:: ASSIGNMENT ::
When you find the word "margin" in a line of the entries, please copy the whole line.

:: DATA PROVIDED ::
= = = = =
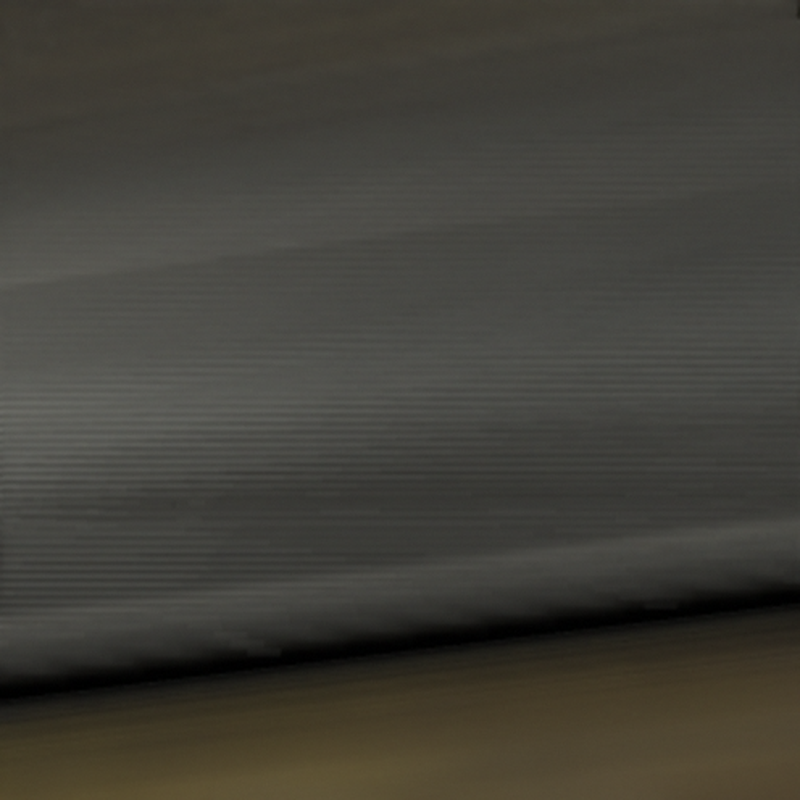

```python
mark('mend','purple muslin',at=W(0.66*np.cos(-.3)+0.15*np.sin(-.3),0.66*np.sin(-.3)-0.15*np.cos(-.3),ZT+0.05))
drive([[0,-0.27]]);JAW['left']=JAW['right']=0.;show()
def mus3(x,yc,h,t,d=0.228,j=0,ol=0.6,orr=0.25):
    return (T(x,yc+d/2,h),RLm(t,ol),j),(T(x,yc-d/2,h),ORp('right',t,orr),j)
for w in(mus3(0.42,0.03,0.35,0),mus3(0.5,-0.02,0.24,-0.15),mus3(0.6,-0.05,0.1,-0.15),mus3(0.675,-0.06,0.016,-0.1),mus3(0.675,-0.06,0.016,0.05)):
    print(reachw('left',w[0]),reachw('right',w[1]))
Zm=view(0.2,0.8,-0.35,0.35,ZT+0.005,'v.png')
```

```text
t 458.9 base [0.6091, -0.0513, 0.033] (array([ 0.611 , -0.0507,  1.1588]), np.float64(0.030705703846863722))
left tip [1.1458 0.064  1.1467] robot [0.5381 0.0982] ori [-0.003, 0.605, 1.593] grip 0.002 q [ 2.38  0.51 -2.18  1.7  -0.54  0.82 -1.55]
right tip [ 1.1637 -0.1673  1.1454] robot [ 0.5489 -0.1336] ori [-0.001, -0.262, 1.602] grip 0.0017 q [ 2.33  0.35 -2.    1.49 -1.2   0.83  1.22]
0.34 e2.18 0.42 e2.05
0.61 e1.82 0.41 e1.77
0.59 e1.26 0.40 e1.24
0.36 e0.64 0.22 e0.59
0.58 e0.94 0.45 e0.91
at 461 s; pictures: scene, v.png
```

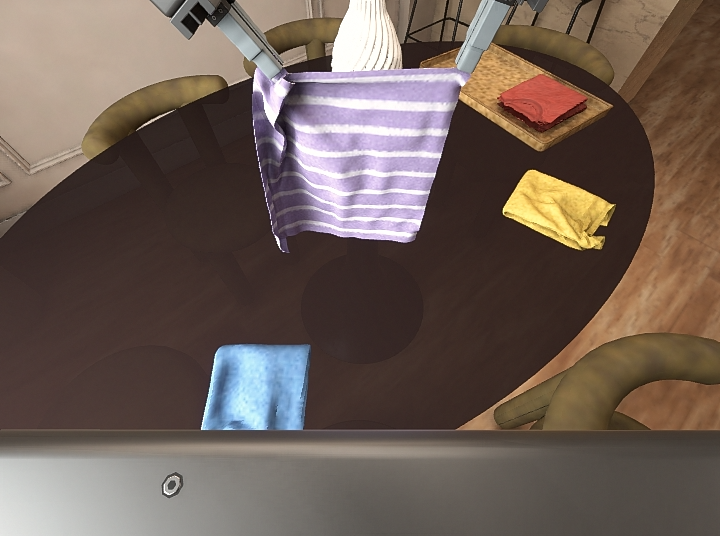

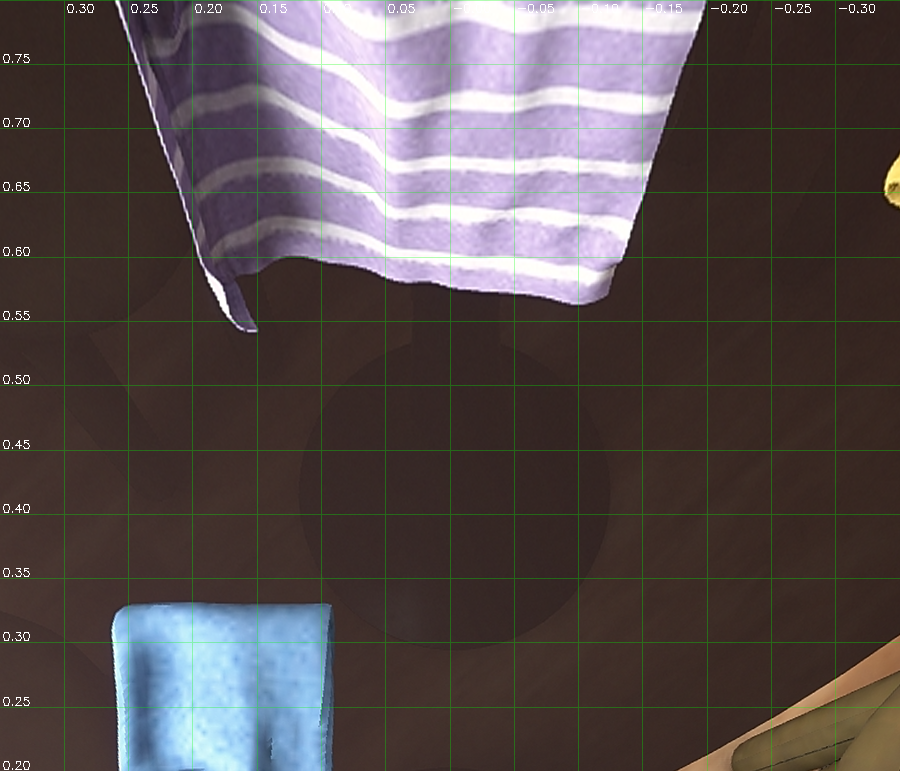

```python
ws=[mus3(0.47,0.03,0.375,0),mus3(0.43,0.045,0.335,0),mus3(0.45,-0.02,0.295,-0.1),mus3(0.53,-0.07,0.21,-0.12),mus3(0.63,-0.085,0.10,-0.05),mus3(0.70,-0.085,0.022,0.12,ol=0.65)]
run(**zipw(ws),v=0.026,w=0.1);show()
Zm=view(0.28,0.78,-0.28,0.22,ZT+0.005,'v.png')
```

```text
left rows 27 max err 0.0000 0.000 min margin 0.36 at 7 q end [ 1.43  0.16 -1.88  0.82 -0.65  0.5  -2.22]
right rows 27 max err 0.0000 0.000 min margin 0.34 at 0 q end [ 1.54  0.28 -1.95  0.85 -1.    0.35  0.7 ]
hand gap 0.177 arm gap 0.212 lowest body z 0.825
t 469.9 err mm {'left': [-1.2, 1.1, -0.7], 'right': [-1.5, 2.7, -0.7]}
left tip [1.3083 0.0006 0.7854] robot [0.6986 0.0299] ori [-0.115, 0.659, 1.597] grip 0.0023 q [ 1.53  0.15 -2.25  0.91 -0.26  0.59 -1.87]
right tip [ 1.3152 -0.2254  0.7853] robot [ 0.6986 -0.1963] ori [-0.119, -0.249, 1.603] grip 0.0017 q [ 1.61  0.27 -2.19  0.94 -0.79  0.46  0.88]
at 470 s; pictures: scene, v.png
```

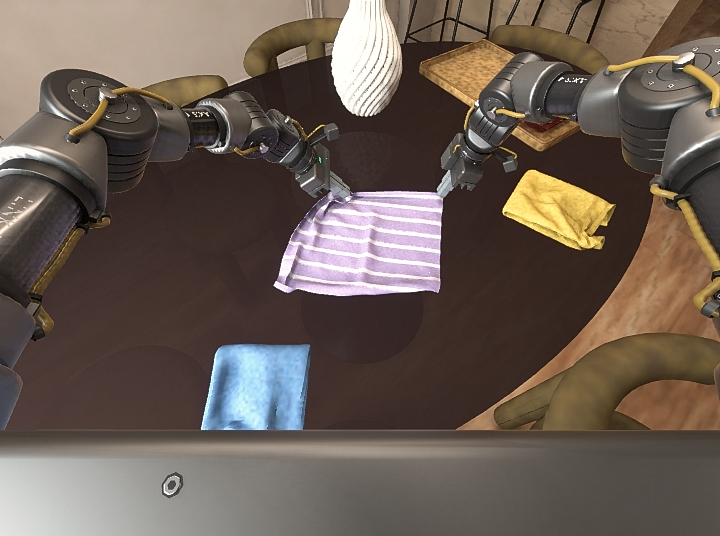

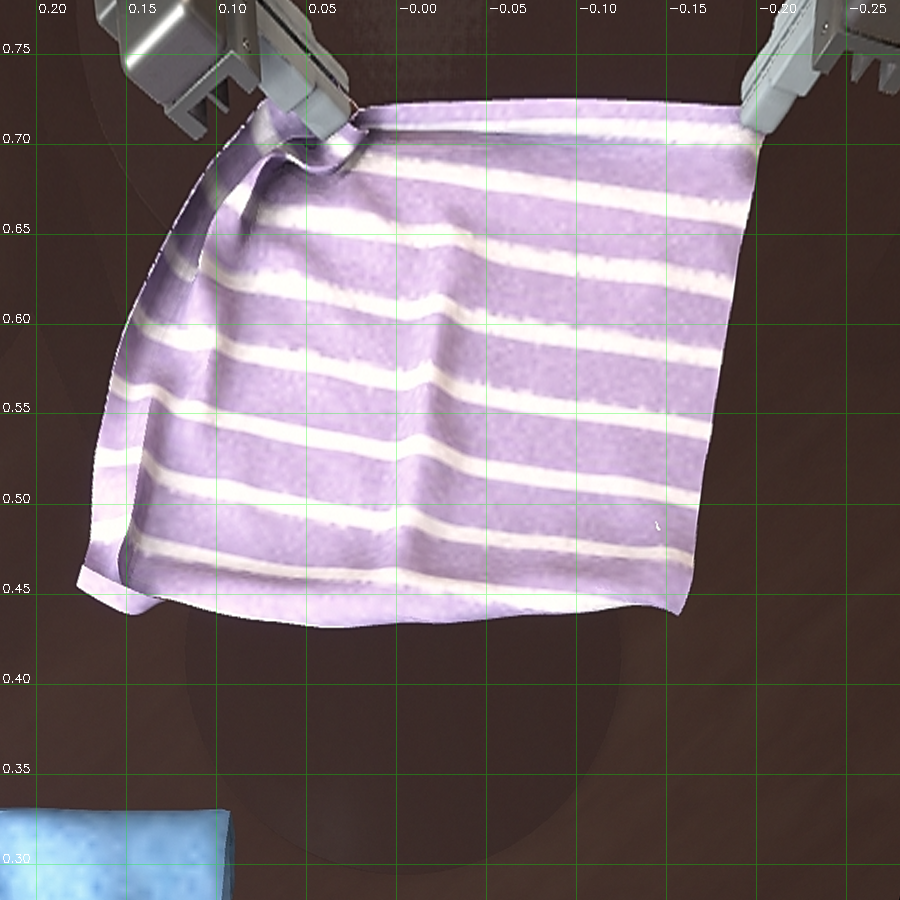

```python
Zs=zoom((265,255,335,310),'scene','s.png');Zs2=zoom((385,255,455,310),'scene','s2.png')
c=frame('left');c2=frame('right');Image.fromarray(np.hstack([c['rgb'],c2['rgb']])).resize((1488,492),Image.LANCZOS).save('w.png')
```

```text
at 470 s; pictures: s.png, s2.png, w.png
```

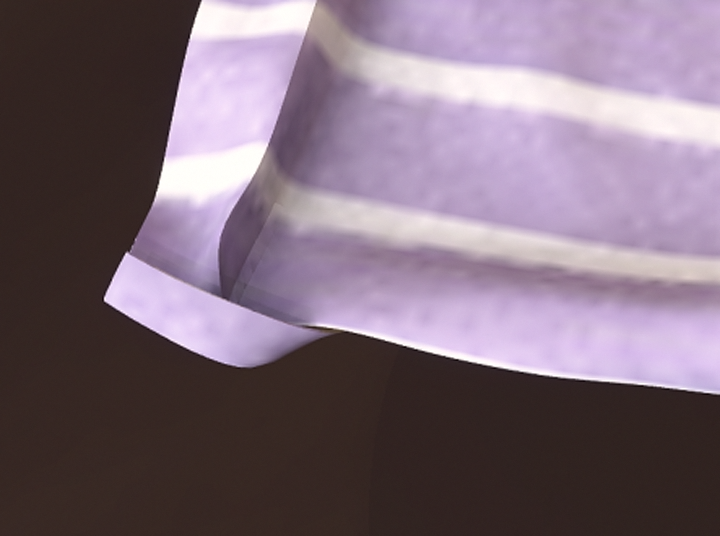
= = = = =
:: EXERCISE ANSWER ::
left rows 27 max err 0.0000 0.000 min margin 0.36 at 7 q end [ 1.43  0.16 -1.88  0.82 -0.65  0.5  -2.22]
right rows 27 max err 0.0000 0.000 min margin 0.34 at 0 q end [ 1.54  0.28 -1.95  0.85 -1.    0.35  0.7 ]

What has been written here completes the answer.